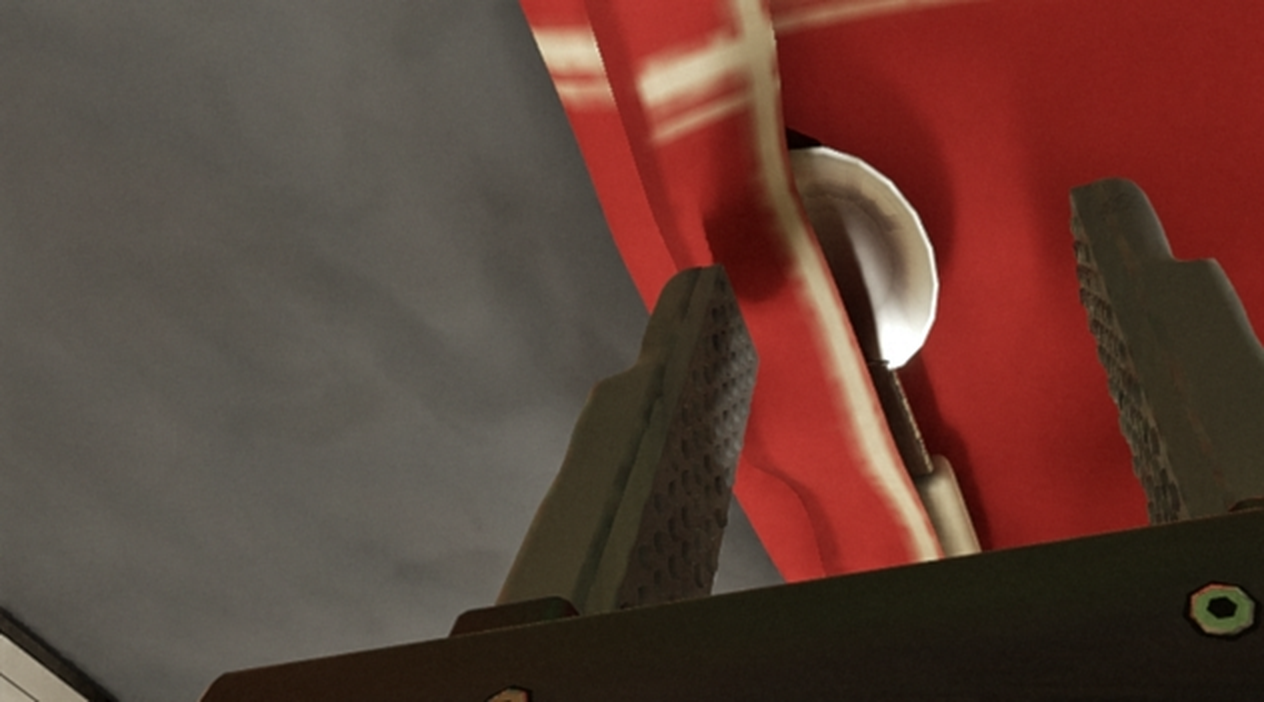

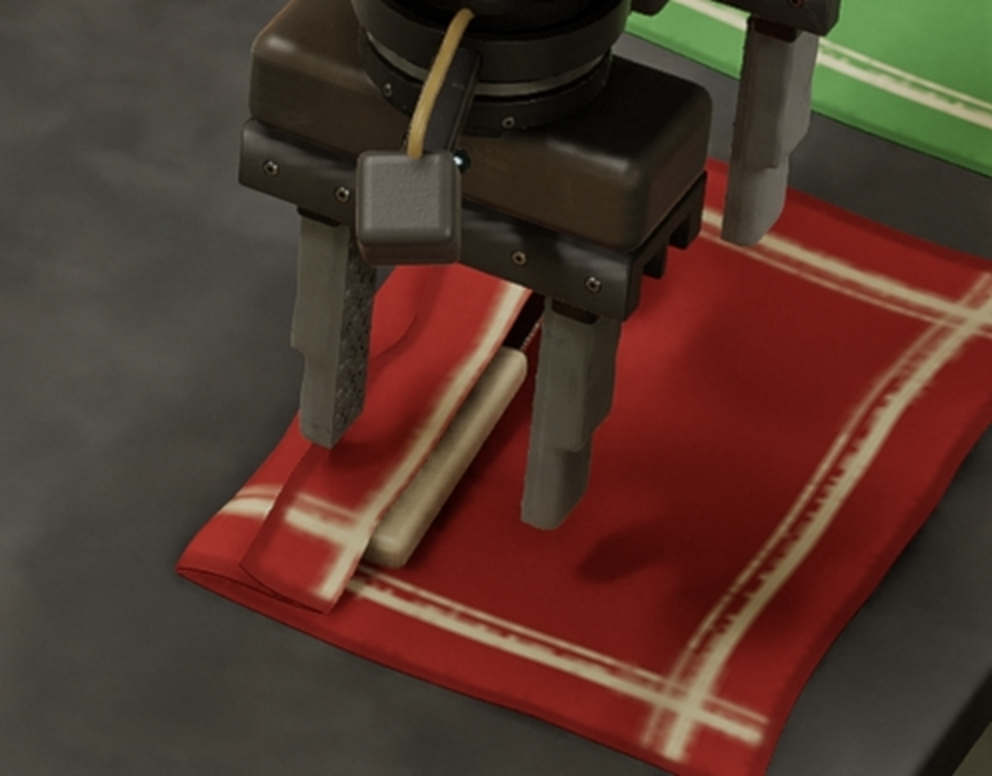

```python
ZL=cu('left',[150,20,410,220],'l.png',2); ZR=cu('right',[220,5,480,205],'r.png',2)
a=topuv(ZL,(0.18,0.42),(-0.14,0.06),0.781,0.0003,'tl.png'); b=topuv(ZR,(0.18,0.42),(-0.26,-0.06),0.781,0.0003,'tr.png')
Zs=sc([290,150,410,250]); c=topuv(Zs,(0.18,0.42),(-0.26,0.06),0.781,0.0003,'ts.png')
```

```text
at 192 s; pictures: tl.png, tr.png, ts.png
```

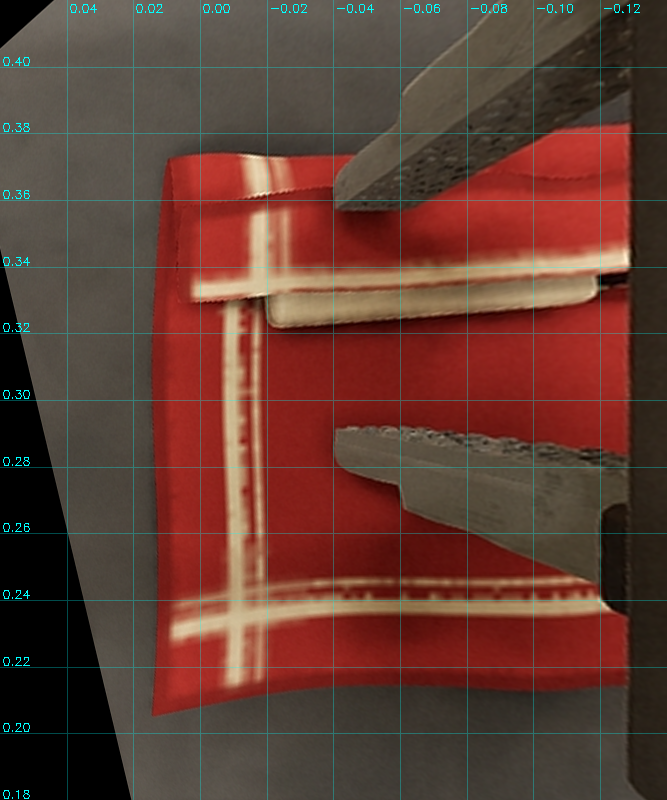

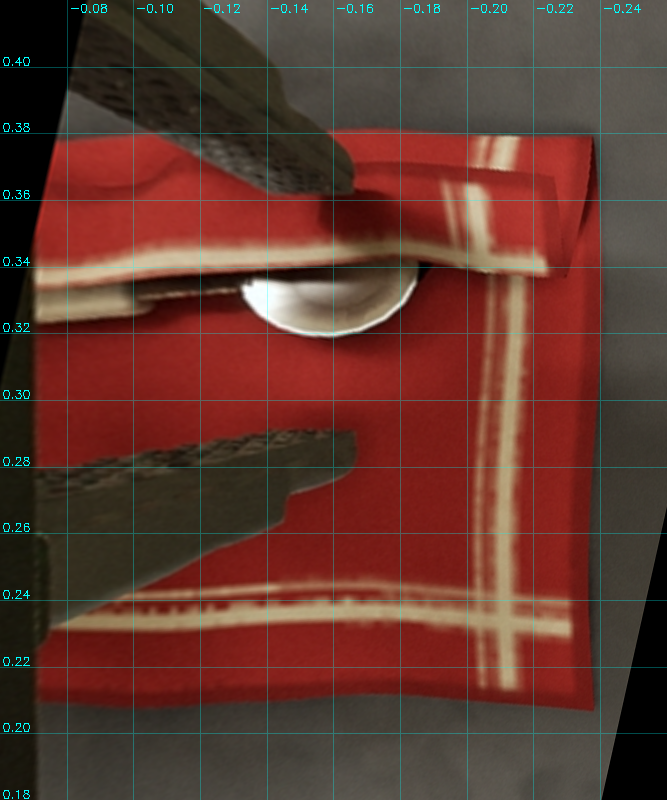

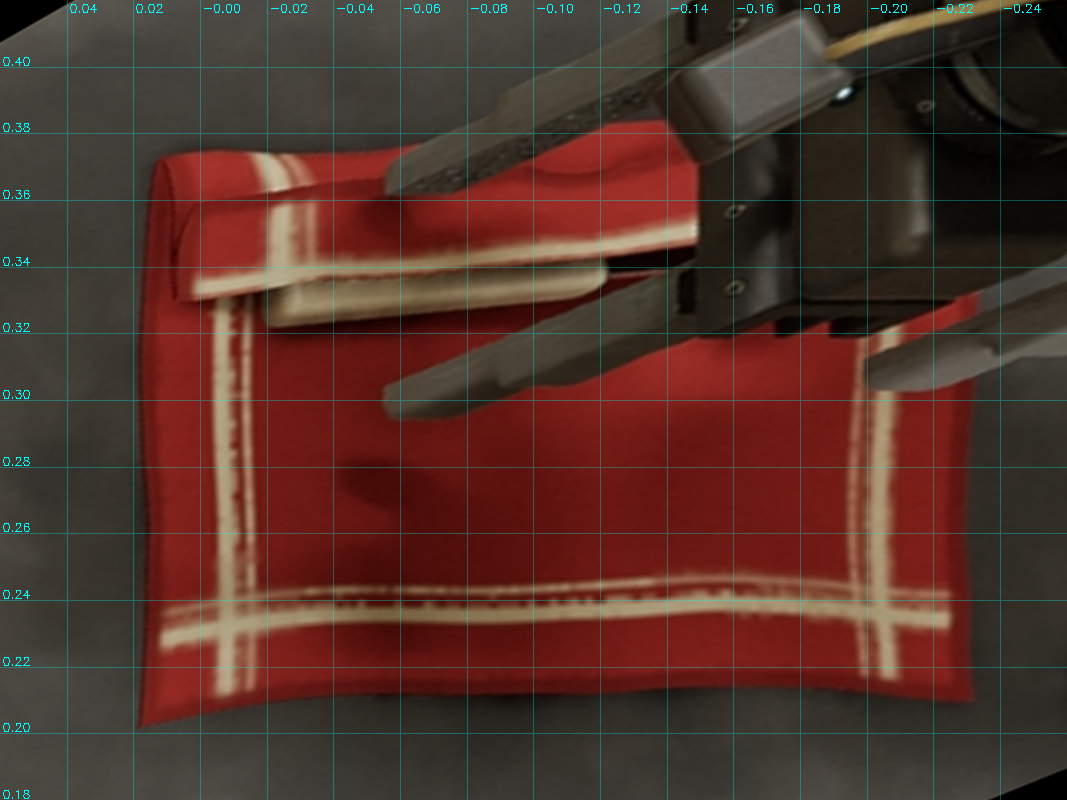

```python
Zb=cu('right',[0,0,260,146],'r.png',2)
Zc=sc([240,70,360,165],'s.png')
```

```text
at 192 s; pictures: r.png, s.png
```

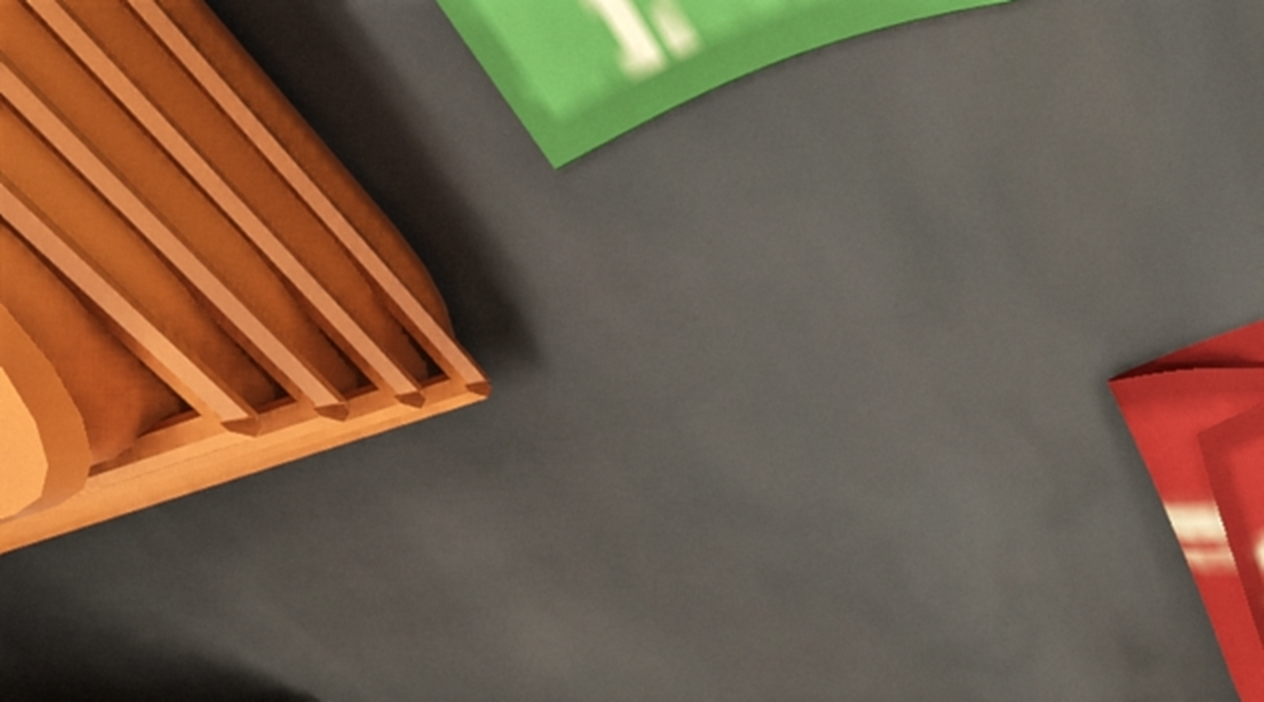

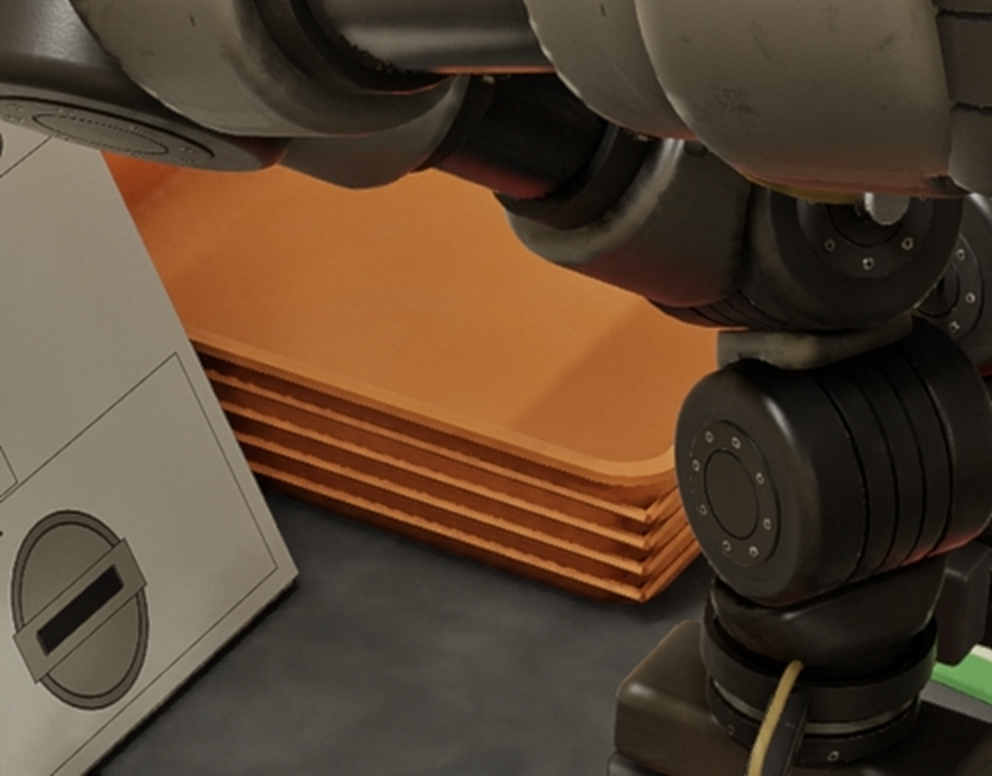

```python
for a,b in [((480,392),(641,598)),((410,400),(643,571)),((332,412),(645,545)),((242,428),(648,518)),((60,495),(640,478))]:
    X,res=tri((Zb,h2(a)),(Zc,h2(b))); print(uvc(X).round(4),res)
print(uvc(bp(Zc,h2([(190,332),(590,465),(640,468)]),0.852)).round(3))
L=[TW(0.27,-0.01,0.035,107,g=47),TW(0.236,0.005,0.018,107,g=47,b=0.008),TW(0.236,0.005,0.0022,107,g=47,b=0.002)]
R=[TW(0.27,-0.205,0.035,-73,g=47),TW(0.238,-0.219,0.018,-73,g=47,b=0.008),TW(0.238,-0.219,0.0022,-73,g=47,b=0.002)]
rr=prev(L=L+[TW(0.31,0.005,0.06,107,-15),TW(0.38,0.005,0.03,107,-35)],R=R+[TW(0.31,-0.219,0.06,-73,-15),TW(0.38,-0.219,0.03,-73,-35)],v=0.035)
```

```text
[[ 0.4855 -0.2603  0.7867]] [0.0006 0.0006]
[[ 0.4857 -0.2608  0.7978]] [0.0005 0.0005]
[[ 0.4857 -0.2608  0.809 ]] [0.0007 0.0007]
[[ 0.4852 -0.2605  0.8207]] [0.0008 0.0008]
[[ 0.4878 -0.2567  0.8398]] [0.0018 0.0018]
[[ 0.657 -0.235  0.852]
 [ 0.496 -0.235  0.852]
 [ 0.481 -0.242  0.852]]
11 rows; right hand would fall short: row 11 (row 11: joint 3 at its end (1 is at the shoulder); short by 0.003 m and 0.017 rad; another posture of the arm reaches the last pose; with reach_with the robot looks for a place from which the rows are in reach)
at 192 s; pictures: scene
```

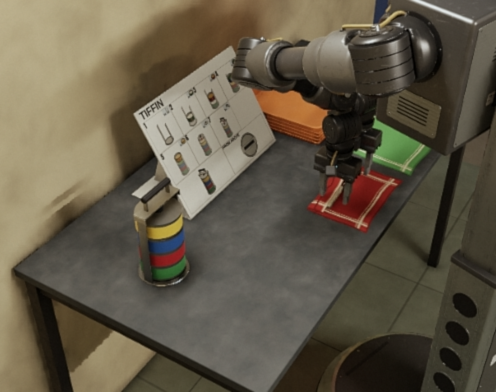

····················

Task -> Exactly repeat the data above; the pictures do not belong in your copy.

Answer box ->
```python
ZL=cu('left',[150,20,410,220],'l.png',2); ZR=cu('right',[220,5,480,205],'r.png',2)
a=topuv(ZL,(0.18,0.42),(-0.14,0.06),0.781,0.0003,'tl.png'); b=topuv(ZR,(0.18,0.42),(-0.26,-0.06),0.781,0.0003,'tr.png')
Zs=sc([290,150,410,250]); c=topuv(Zs,(0.18,0.42),(-0.26,0.06),0.781,0.0003,'ts.png')
```

```text
at 192 s; pictures: tl.png, tr.png, ts.png
```




```python
Zb=cu('right',[0,0,260,146],'r.png',2)
Zc=sc([240,70,360,165],'s.png')
```

```text
at 192 s; pictures: r.png, s.png
```



```python
for a,b in [((480,392),(641,598)),((410,400),(643,571)),((332,412),(645,545)),((242,428),(648,518)),((60,495),(640,478))]:
    X,res=tri((Zb,h2(a)),(Zc,h2(b))); print(uvc(X).round(4),res)
print(uvc(bp(Zc,h2([(190,332),(590,465),(640,468)]),0.852)).round(3))
L=[TW(0.27,-0.01,0.035,107,g=47),TW(0.236,0.005,0.018,107,g=47,b=0.008),TW(0.236,0.005,0.0022,107,g=47,b=0.002)]
R=[TW(0.27,-0.205,0.035,-73,g=47),TW(0.238,-0.219,0.018,-73,g=47,b=0.008),TW(0.238,-0.219,0.0022,-73,g=47,b=0.002)]
rr=prev(L=L+[TW(0.31,0.005,0.06,107,-15),TW(0.38,0.005,0.03,107,-35)],R=R+[TW(0.31,-0.219,0.06,-73,-15),TW(0.38,-0.219,0.03,-73,-35)],v=0.035)
```

```text
[[ 0.4855 -0.2603  0.7867]] [0.0006 0.0006]
[[ 0.4857 -0.2608  0.7978]] [0.0005 0.0005]
[[ 0.4857 -0.2608  0.809 ]] [0.0007 0.0007]
[[ 0.4852 -0.2605  0.8207]] [0.0008 0.0008]
[[ 0.4878 -0.2567  0.8398]] [0.0018 0.0018]
[[ 0.657 -0.235  0.852]
 [ 0.496 -0.235  0.852]
 [ 0.481 -0.242  0.852]]
11 rows; right hand would fall short: row 11 (row 11: joint 3 at its end (1 is at the shoulder); short by 0.003 m and 0.017 rad; another posture of the arm reaches the last pose; with reach_with the robot looks for a place from which the rows are in reach)
at 192 s; pictures: scene
```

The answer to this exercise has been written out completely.